Enfin, des brochures à destination des donneurs, des receveurs et de l'entourage seront diffusées dans les centres de dialyse, mais aussi auprès des associations de patients.

 

Quand donner un rein ?

Les chirurgiens urologues ont principalement recours à la greffe de rein pour traiter une insuffisance rénale chronique terminale (IRTC). Ce degré le plus grave de l'insuffisance rénale survient plusieurs années après le diagnostic. A ce stade, la dialyse ne suffit plus pour pallier l'incapacité des reins à exercer leur fonction d'élimination des déchets de l'organisme. Fragilisés, ils ne sont plus en mesure de maintenir une hydratation normale, ni de produire suffisamment d'hormones et de protéines pour assurer le bon fonctionnement de l'organisme. Les conséquences du diabète, de l'hypertension artérielle et des glomérulonéphrites (inflammation des unités du rein chargées de filtrer le sang) peuvent aussi déclencher une insuffisance rénale.

 

Qui peut donner un rein ?

Depuis 2011, "une preuve de vie commune ou de lien étroit et stable d'au moins deux ans avec le receveur" suffit à faire de vous un "donneur de rein". Les cercles familiaux et amicaux sont concernés. Dans ce cas, un bilan médical complet (test de la compatibilité entre donneur et receveur, évaluation du risque chirurgical), et le recueil du consentement devant le Président du tribunal de grande instance, constituent les étapes clés pour pouvoir être prélevé(e). Aucune limite d'âge n'est imposée, la loi de Bioéthique pose la majorité comme seul critère.

 

 

Comment donner un rein ?

Entièrement pris en charge*, le prélèvement s'effectue par la chirurgie ouverte ou par la cœlioscopie, technique moins invasive limitant "l'importance des lésions et les douleurs post-opératoires". Après l'intervention, l'hospitalisation dure entre 3 à 10 jours et 4 à 8 semaines d'arrêt de travail sont prévues. Le donneur reprend alors "une vie normale". Mais par précaution, le suivi perdure à raison d'une consultation annuelle par l'équipe de greffe. Ce rendez-vous permet de contrôler la pression artérielle, la fonction rénale et d'évaluer le taux d'albumine dans les urines. Enfin, une échographie rénale est pratiquée tous les 2 ans.

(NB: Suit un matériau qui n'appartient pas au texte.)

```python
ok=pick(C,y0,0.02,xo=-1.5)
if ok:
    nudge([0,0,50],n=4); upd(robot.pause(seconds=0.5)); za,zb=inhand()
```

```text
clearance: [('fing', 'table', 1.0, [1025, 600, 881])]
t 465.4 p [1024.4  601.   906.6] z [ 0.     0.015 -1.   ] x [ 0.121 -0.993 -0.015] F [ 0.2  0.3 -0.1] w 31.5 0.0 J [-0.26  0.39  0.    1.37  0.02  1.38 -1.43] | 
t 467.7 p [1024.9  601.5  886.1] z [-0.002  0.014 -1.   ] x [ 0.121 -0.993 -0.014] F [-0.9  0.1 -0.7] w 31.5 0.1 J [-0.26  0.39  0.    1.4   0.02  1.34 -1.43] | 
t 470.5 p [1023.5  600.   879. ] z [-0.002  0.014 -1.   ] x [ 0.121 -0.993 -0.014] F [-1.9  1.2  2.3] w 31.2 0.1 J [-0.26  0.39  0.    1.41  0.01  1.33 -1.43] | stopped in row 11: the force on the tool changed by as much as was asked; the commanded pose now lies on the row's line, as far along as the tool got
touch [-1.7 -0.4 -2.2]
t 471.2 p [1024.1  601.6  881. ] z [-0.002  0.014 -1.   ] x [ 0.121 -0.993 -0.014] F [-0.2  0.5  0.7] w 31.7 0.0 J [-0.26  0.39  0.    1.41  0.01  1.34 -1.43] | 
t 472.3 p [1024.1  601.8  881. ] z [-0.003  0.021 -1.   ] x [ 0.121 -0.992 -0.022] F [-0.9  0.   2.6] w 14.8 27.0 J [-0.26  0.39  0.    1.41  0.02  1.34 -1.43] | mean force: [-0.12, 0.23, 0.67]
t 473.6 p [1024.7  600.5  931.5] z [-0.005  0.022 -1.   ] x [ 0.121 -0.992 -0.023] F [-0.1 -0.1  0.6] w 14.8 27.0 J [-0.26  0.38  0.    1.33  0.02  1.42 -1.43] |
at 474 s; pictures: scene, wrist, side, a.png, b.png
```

Pour le receveur, ce don du vivant évite les prélèvements effectués sur des patients décédés. Les délais d'intervention sont donc limités, l'espérance de vie augmentée. "En cas de groupe sanguin rare, cette alternative est aussi la seule solution possible d'obtenir un greffon compatible dans un délai raisonnable." Autre avantage : le patient greffé est épargné de la dialyse et de ses complications, et le greffon prélevé sur un donneur vivant fonctionne bien. Dans ces conditions, "environ ¾ des reins sont encore fonctionnels 10 ans après la greffe". Contre 2 à 3 ans pour les prélèvements effectués sur des patients décédés.

 

*les frais médicaux (bilan pré-don, hospitalisation suivi post-prélèvement) et non médicaux (transport, hébergement, indemnisations de la perte salariale, garde d'enfant...) sont concernés.

 

Source : Agence de la biomédecine, le 17 octobre 2016.